Of the system outside the room—Earth and Mars and the Belt—we knew essentially nothing. For us, history had ended on Thoth Station with our experiment on Eros only half-done. Even years after the fact, I would find myself ruminating on some peculiarity of the dataset. I no longer trusted my memory enough to say whether the issues that absorbed my hours were accurate or figments of my somewhat fragile and altered mind.
During my bitterest times, I would lie in a crash couch for days at a time, thinking of Isaac Newton and the way that, by having his mind and his peculiar history, he had refashioned all of human understanding. I had stood on a precipice as great as his and been pulled back against my will. But more often, I was able to ignore such thoughts for weeks, sometimes months, at a time. I took a lover. Alberto Correa. He worked in administration and spent his childhood taking odd jobs at the spaceport complex at Bogotá. He had an advanced degree in political literature, and he said both my names—Paolo and Cortázar—reminded him of authors he had studied. He would talk for hours sometimes about the effects of class systems on poetic forms or Butler-Marxist readings of the action videos of Pilár Eight and Mikki Suhanam. I listened, and I like to think I absorbed some of it. The sound of his voice and the presence of his body were comforting, and the moments we spent together in the hotel were pleasant and calming. He said that if he’d known he would end here, he’d have stayed on Earth and lived on basic. When I pointed out that then he and I wouldn’t have met, he would either agree that I made it worthwhile or else tell me about the beautiful men he had loved in Colombia.
Time, of course, became difficult to track, but I was fairly certain we were into the fourth year in the room when Kanter died. He’d been complaining of feeling ill, then grew agitated and delusional. The guards, seeing all as they did, brought medicine that I suspect was merely a sedative. He died a week later.

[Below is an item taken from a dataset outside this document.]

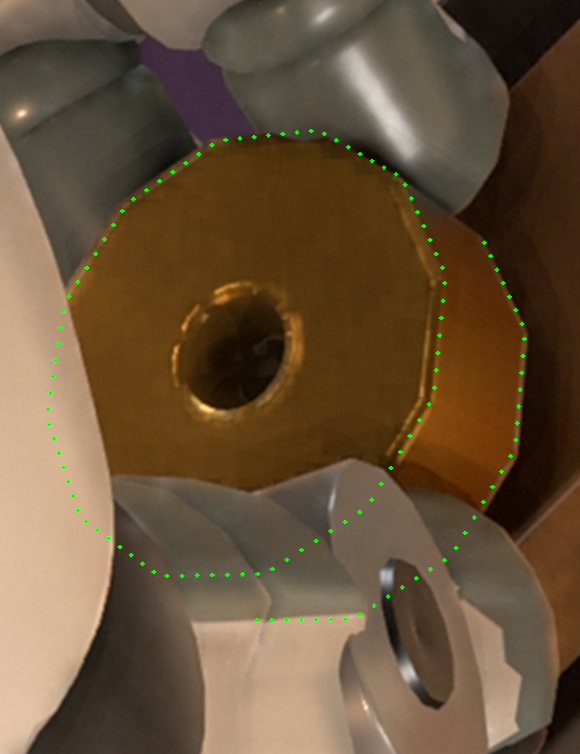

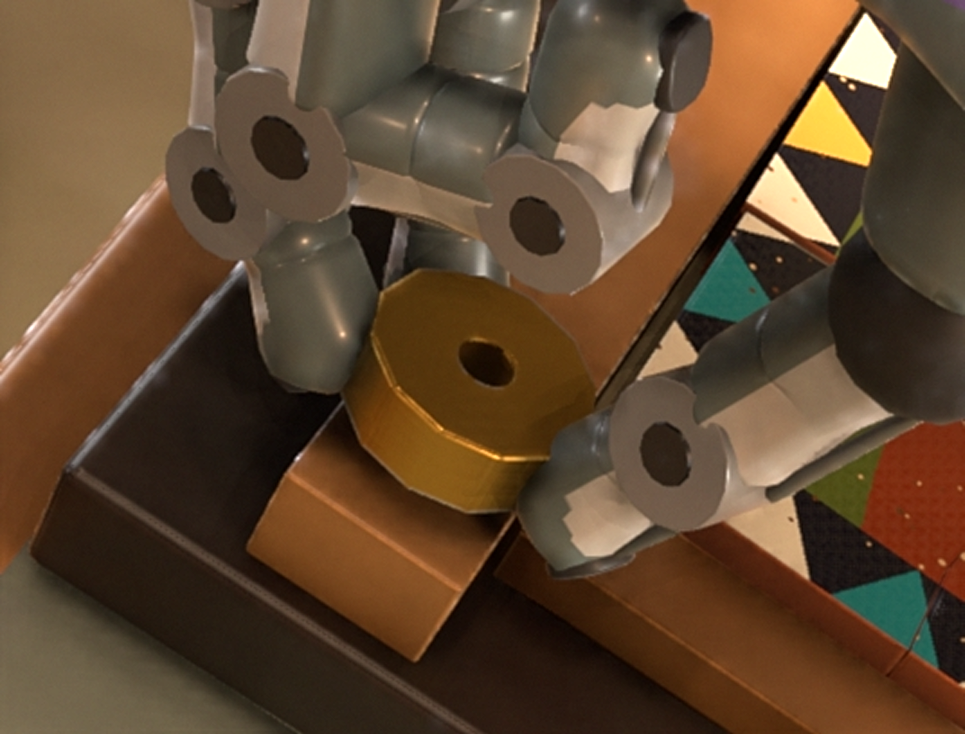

It was the first death, and reinforced to us the idea that we would likely never again be free. I watched as the others went through a period of mourning that was less for Kanter than for the lives we’d had and left behind. Not the research group, but the others. Alberto became a much more ardent lover for a time, and then lapsed into a funk in which he barely spoke to me and shied away from my touch. I was patient with him because I found patience easier when there was no alternative.
Day by day, we were ground down. Our experiential worlds narrowed to who was having sex with whom, whether someone’s comment about a fellow inmate was innocuous or provocative, and fighting—sometimes violently—over who among us slept in which of the crash couches. We were petty and cruel, despairing and restless, occasionally humane and even capable of moments of actual if ephemeral beauty. Perhaps all periods of prosperity and calm go unnoticed when they occur. Certainly I didn’t look on those days with any fondness until after the Martian came.
I didn’t see him arrive myself. I was talking with Ernz when it happened, so my introduction to the man was Quintana barking my name. When I turned, the Martian was simply there. He was pale-skinned with nut-brown hair and a bad complexion, and he wore the familiar uniform of the Martian Congressional Republic Navy. Our customary Belter guards flanked him, chins lifted a bit higher than usual. Quintana and Brown stood before them, waving me impatiently to them. I didn’t hesitate. The pull of something new after so much sameness called forth an excitement that left my hands trembling. I plucked at my beard as I strode over, hoping against all reason that it would make me look more respectable. When we stood before the new man, the three of us together, Brown took a little half-step ahead. I stifled the urge to move forward as well, certain that it would end in all of us crowding in on our visitor. I would swallow Brown’s little physical dominance play in order to keep the Martian from leaving.
“This is all of them?” he said. He had a pleasant voice, barely accented with the drawl of the Mariner Valley.
“Bist,” the Belter guard said with a nod. “Nanoinformatic, you wanted. This them.”